The Director-General of the National Communications Authority (NCA), Ing. Edmund Yirenkyi Fianko, has publicly detailed for the first time how the regulator will enforce its tough new call quality rules, revealing that operators will be tested across three consecutive days in specific locations before sanctions are triggered.
Speaking to Bernard Avle on Channel One TV’s The Point of View programme on Monday, Fianko explained that the NCA’s enforcement process would begin with a formal notice requiring operators to fix identified problems, not an immediate fine, but that persistent failures would escalate toward financial penalties sanctioned through the Electronic Communications Tribunal (ECT).
“Our first action is not to fine; our first action is to bring it to your attention and give you time to remedy it,” he said.
The NCA’s revised Quality of Service (QoS) standards, which took effect on February 15, 2026, cut the maximum allowable call drop rate from 3 per cent to below 1 per cent, replacing benchmarks that had been in place since 2004. The new framework also mandates a Call Connection Success Rate (CCSR) above 95 per cent in over 90 per cent of operational cells within any Metropolitan, Municipal and District Assembly (MMDA) nationwide.
Fianko said the NCA would conduct repeat field measurements at the same location over three days to distinguish a network blip from a structural problem before proceeding with sanctions.

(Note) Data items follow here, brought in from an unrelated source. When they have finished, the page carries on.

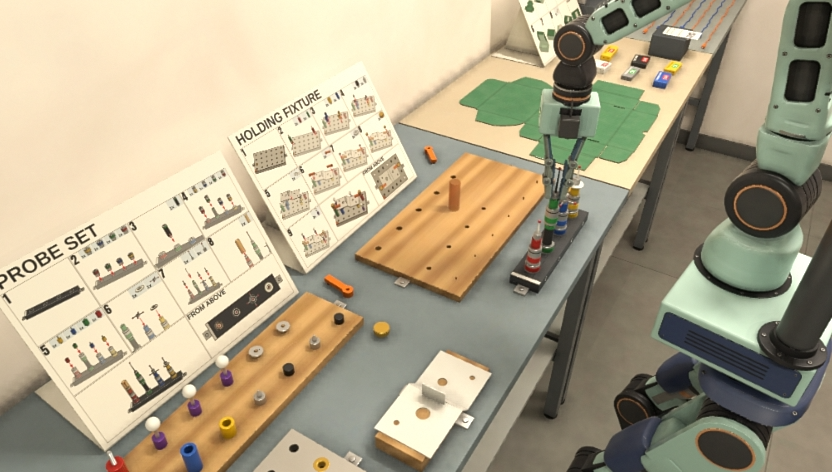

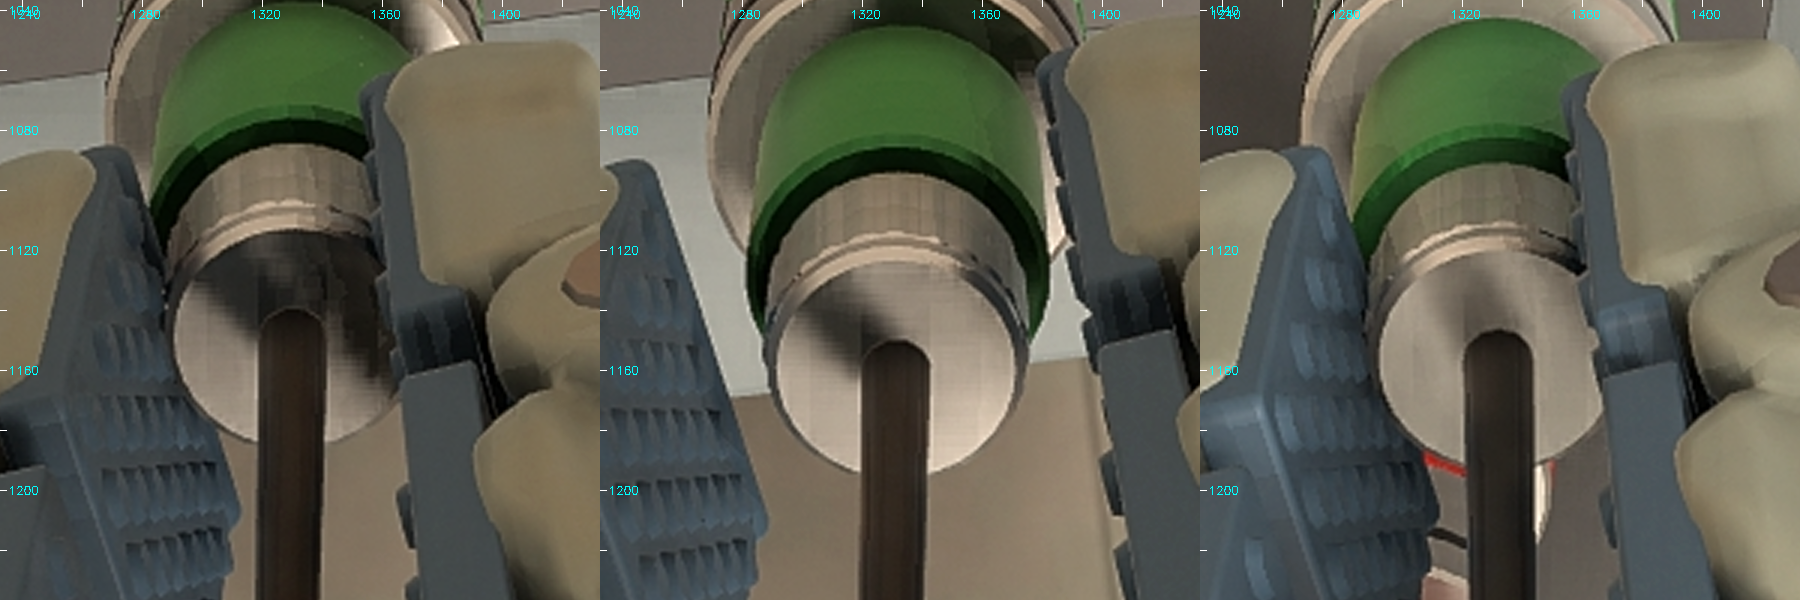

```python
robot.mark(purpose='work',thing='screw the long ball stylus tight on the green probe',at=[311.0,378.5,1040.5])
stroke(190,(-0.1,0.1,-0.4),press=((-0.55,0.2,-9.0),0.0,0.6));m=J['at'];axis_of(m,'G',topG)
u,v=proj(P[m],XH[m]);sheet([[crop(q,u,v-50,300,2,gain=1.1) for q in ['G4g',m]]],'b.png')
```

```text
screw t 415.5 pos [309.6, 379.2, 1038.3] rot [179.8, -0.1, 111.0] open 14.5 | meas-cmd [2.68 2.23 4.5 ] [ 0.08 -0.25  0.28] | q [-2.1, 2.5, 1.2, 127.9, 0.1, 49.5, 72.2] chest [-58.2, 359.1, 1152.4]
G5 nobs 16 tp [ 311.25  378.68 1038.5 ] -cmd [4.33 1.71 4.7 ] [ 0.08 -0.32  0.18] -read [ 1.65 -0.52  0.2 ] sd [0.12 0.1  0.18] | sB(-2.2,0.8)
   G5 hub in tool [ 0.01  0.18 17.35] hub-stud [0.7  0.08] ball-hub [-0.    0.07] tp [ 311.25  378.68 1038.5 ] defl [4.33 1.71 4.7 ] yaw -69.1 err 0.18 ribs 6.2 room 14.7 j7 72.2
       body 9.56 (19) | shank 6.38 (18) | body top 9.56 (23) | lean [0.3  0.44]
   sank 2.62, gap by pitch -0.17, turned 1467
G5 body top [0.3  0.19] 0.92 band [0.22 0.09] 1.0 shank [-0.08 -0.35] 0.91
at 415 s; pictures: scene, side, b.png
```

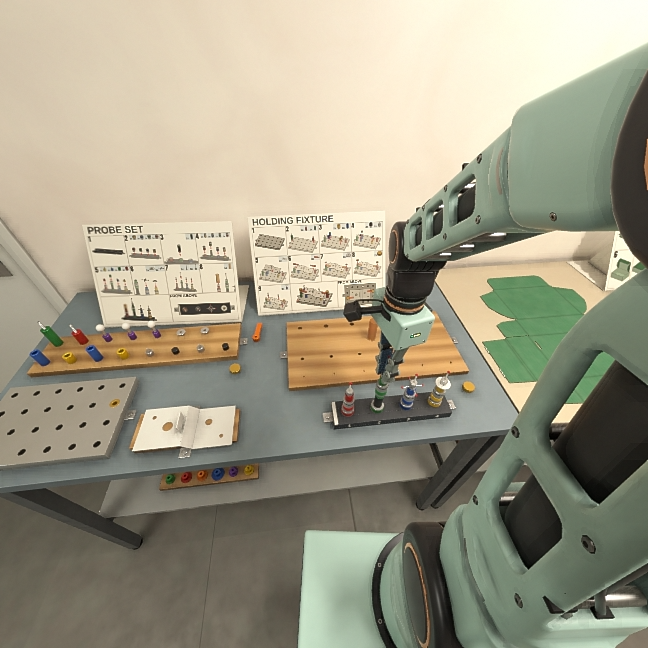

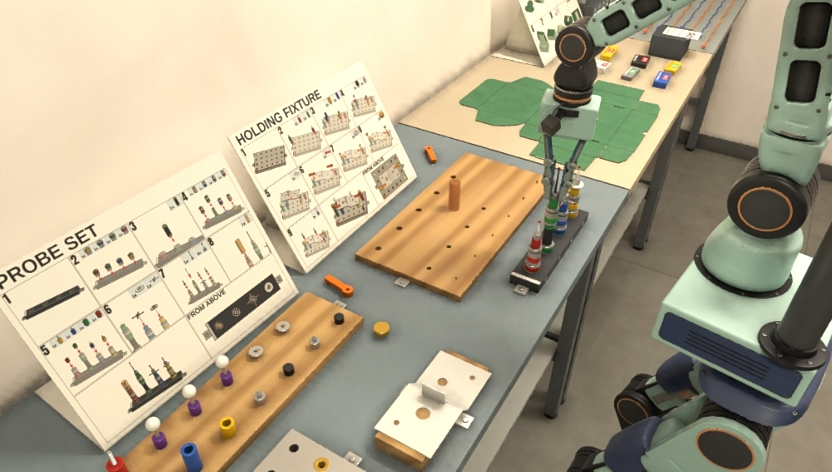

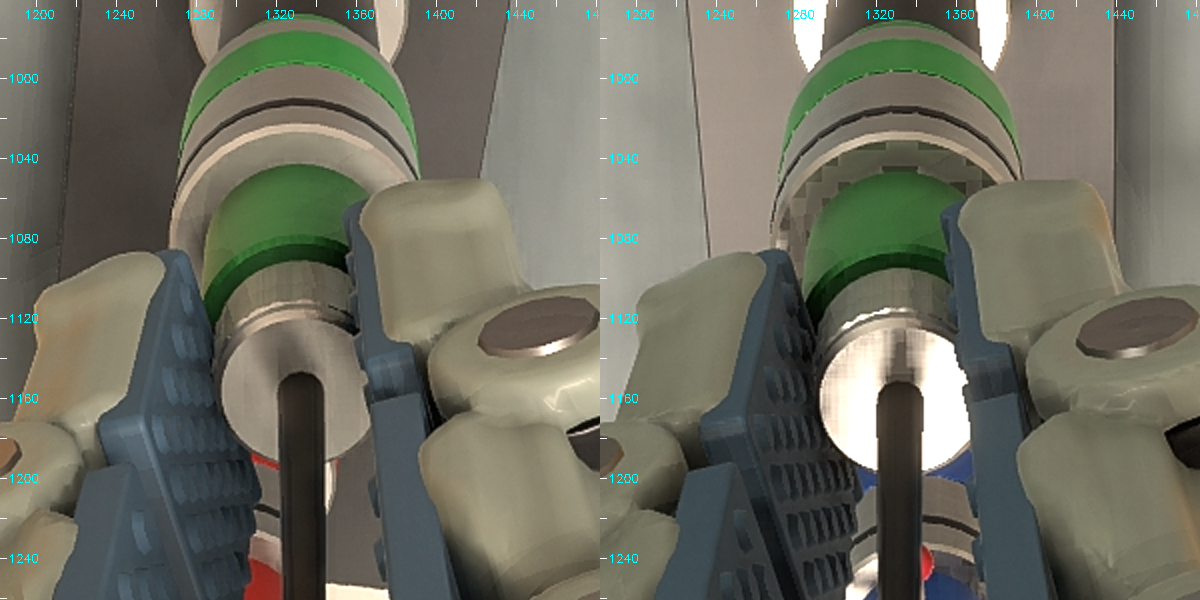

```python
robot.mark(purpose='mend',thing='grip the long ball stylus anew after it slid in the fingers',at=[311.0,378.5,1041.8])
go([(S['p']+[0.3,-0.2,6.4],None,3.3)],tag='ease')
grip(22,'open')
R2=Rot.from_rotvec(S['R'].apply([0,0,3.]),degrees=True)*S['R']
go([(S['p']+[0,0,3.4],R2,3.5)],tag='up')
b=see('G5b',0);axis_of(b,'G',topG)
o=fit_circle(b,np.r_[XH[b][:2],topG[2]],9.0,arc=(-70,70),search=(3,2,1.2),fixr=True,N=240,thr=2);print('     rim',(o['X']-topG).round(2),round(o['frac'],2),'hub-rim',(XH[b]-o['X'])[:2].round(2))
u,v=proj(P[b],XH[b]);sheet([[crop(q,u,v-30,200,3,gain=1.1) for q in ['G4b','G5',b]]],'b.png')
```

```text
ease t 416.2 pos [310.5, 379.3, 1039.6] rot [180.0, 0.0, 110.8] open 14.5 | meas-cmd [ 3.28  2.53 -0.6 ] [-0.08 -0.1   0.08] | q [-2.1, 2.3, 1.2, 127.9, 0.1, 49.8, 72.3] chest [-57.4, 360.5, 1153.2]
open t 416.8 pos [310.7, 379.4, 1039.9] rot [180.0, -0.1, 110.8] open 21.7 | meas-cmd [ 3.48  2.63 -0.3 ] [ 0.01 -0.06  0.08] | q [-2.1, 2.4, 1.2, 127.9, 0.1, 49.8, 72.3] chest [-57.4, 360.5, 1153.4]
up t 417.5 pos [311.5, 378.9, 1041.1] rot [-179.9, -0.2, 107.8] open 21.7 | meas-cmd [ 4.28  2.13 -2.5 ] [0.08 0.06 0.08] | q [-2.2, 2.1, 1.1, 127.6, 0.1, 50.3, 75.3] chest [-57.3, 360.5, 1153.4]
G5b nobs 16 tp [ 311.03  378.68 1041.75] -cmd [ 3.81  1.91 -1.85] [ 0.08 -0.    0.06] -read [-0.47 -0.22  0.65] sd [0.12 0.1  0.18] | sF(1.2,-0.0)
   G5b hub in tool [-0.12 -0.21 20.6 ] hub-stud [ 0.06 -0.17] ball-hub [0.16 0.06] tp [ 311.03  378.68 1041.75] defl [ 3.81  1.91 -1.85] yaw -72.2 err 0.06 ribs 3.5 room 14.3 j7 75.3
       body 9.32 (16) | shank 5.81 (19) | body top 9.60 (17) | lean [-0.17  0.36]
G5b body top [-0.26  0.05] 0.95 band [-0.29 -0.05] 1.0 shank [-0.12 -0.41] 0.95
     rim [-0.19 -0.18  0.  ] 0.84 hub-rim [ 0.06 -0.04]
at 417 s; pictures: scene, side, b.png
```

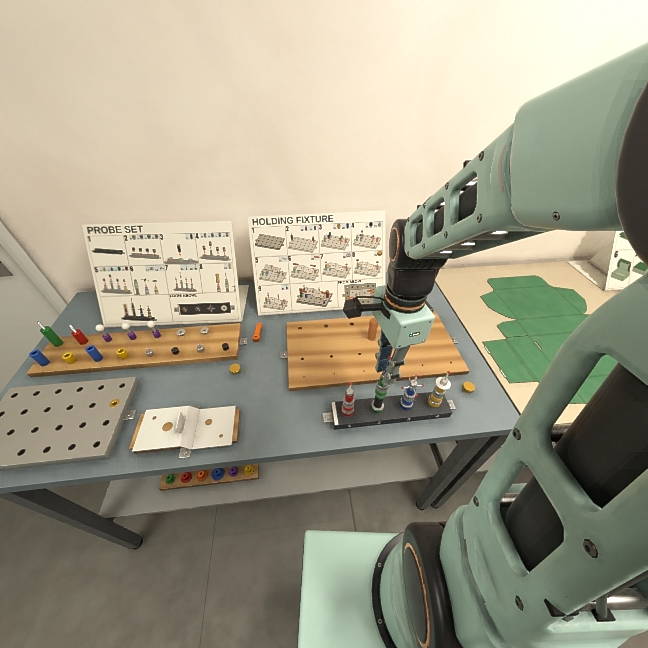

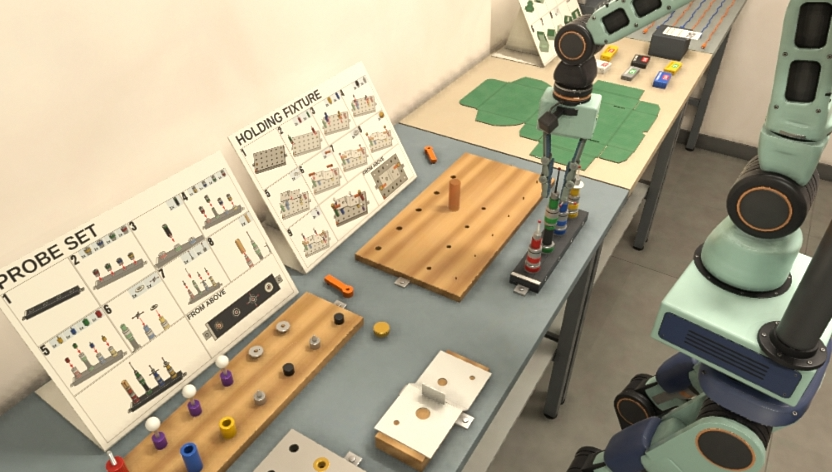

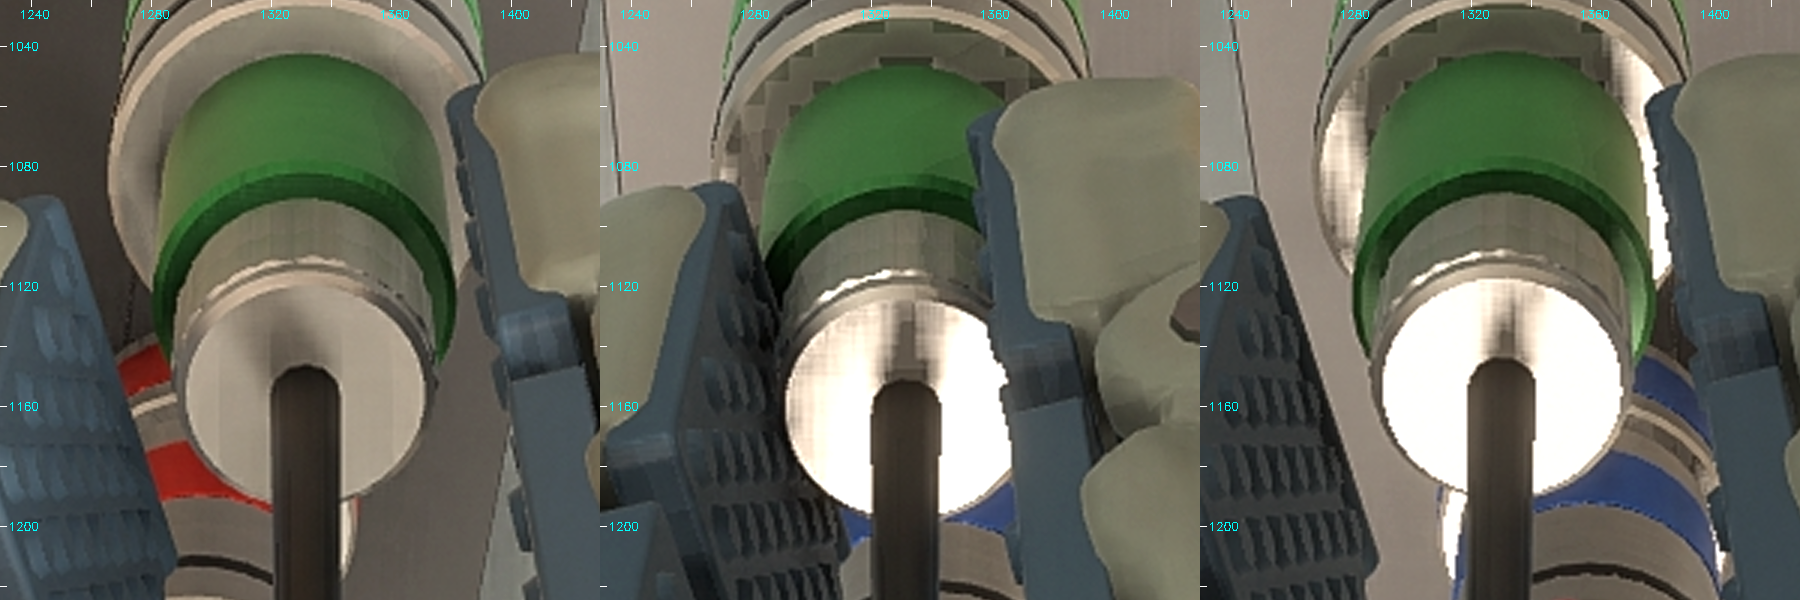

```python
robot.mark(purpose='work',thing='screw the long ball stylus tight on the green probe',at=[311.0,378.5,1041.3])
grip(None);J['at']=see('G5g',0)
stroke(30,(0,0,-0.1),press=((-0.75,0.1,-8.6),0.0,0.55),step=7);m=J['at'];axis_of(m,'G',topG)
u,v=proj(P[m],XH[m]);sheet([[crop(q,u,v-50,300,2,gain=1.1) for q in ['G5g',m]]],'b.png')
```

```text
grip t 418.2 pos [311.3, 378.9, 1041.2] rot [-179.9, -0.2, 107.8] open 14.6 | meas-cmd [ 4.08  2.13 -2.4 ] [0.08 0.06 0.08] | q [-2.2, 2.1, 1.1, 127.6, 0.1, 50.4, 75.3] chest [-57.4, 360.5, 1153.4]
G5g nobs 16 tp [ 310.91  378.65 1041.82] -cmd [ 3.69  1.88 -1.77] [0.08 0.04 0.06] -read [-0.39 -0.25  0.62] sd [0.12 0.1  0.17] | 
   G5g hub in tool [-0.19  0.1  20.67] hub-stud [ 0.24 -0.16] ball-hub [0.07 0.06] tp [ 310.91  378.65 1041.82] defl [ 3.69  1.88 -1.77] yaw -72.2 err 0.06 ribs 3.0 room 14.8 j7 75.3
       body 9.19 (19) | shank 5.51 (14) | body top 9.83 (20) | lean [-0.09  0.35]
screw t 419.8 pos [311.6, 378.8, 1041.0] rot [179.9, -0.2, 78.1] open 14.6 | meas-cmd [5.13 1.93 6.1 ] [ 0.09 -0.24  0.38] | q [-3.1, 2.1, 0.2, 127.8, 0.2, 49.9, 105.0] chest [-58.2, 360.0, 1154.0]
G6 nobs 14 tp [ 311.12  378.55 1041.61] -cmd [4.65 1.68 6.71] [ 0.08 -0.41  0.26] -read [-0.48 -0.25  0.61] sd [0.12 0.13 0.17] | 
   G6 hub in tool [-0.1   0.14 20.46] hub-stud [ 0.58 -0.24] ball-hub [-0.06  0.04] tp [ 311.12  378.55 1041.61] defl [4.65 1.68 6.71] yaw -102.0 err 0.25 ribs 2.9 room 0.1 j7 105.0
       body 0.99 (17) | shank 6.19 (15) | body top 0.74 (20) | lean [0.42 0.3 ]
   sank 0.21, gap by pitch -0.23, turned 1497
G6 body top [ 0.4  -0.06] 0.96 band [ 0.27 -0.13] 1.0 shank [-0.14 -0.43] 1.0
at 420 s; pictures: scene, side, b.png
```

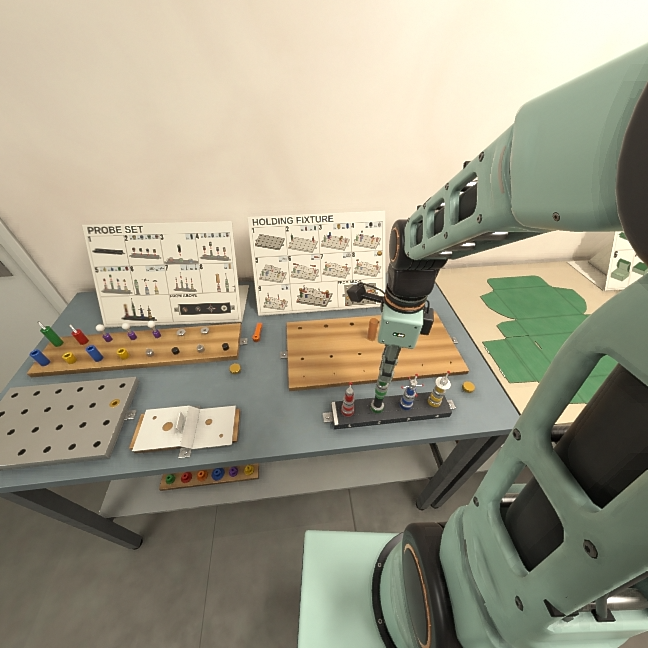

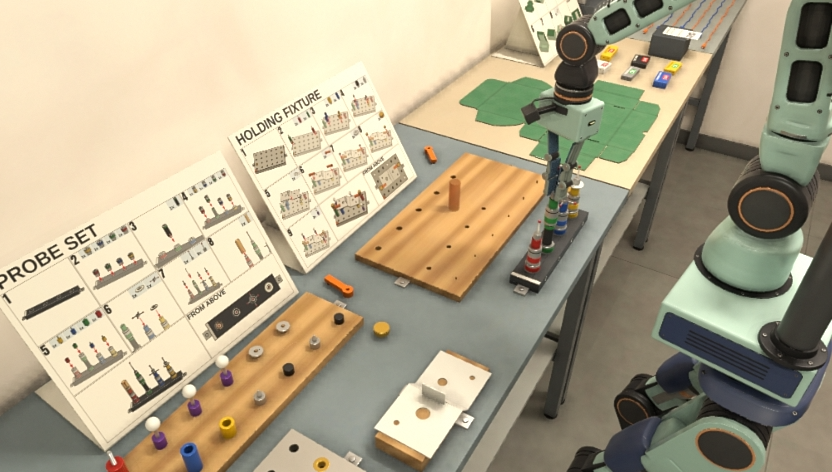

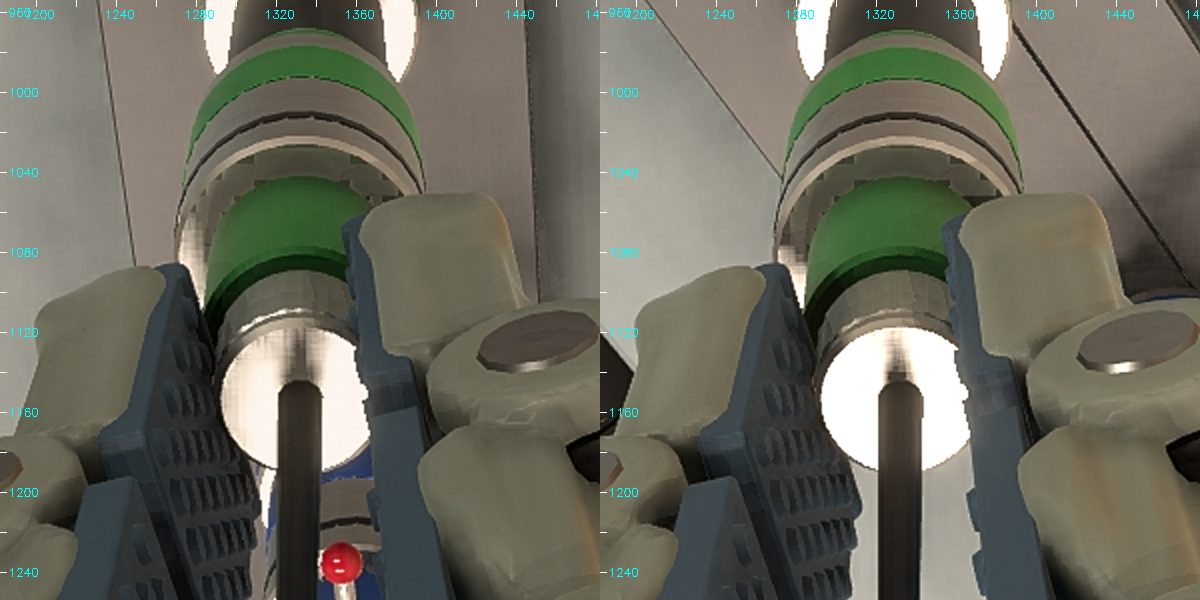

“If we go back to the location and test again for three days and you fail, it means that it’s not just a snapshot; it’s a consistent issue in that locality,” he said.
He acknowledged that fines are embedded in operator licences but cautioned that financial penalties alone do not solve the problem for subscribers.
“If we fine them, the money comes to us, but it doesn’t help the consumer,” Fianko said, adding that the primary objective remains forcing network improvement rather than generating penalty revenue.
The remarks come three weeks after the NCA introduced the new standards and indicated that fines for historical quality breaches were already being prepared for MTN Ghana, Telecel Ghana, and AT Ghana. Communications Minister Samuel Nartey George had earlier pledged that approximately 40 per cent of any fines collected would be returned directly to affected consumers as bonus data or airtime, though it remains unclear whether the incoming sanctions would apply that framework.